The Churchill ArmsWinnie Churchill stares at you when you go to the toilet and he keeps watch over the fireplace area. They apparently serve the best Thai around but we were very disappointed by our meals. It was more interesting looking at all the bed pans (yes that is what is hanging from the ceiling) and people watching, it is a mix of young and old.
The only minus was hearing the threesome next to us have a very loud and obnoxious conversation about antiques and animation and how they all didn't know what they were doing in their jobs; basically slagging each other off quite drunkenly for an early hour of the evening.
When the one guy's girlfriend went to the toilet the other scraggy woman was bad mouthing the sweet girlfriend and trying to pawn off the poncy (and ugly) antique dealer onto us asking if we fancied the skinny toff. We told her honestly that he was 'definitely not our type, drunky!' She was shocked we weren't grappling for his telephone number - she obviously fancied him and said she was trying to break up that couple for a year. Get over it lady!
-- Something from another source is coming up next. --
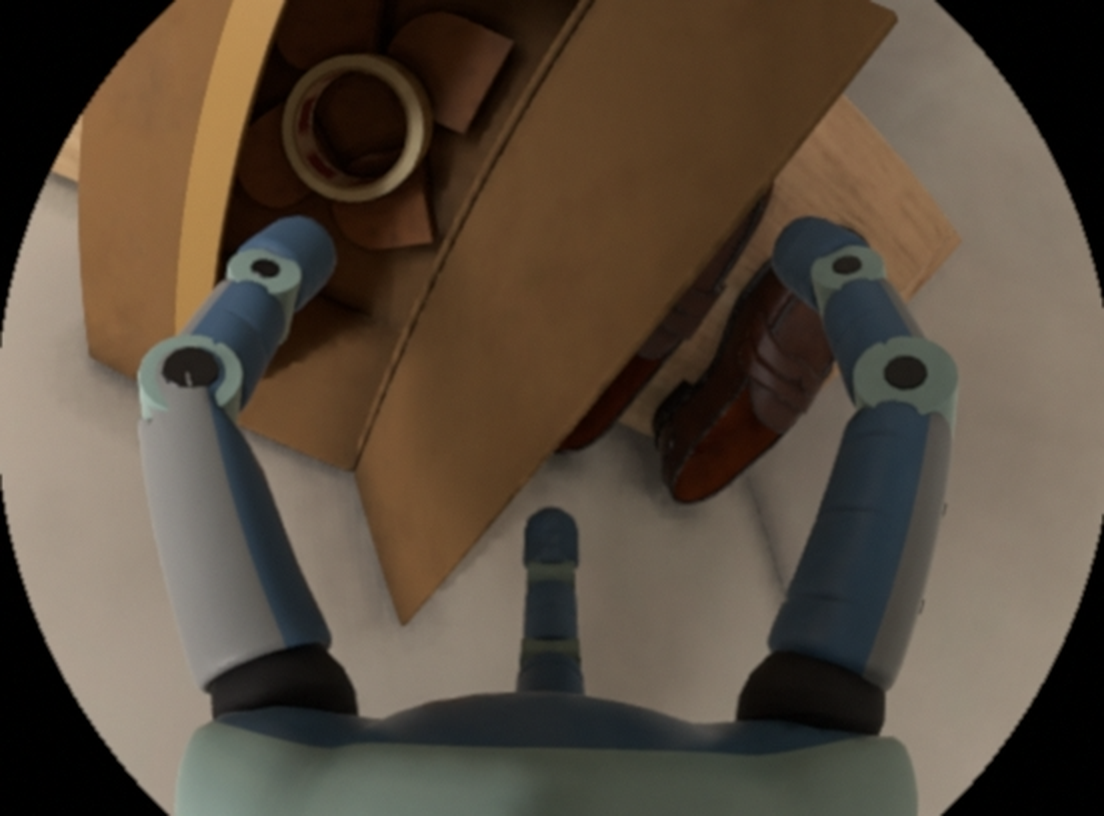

I would go again for the drink, people and atmosphere but definitely not the Thai, unless we went on an off night. And if the fireplace is too hot, you can ask them to turn it off - how modern for such an old pub!
GO to 119 Kensington Church St., Kensington, London, W8 7LN to see for yourself.
Our Thai looked good but wasn't tasty
Winnie staring at us!
The walls are full of knick knacks, posters and general old old crap, but that's what gives it its character.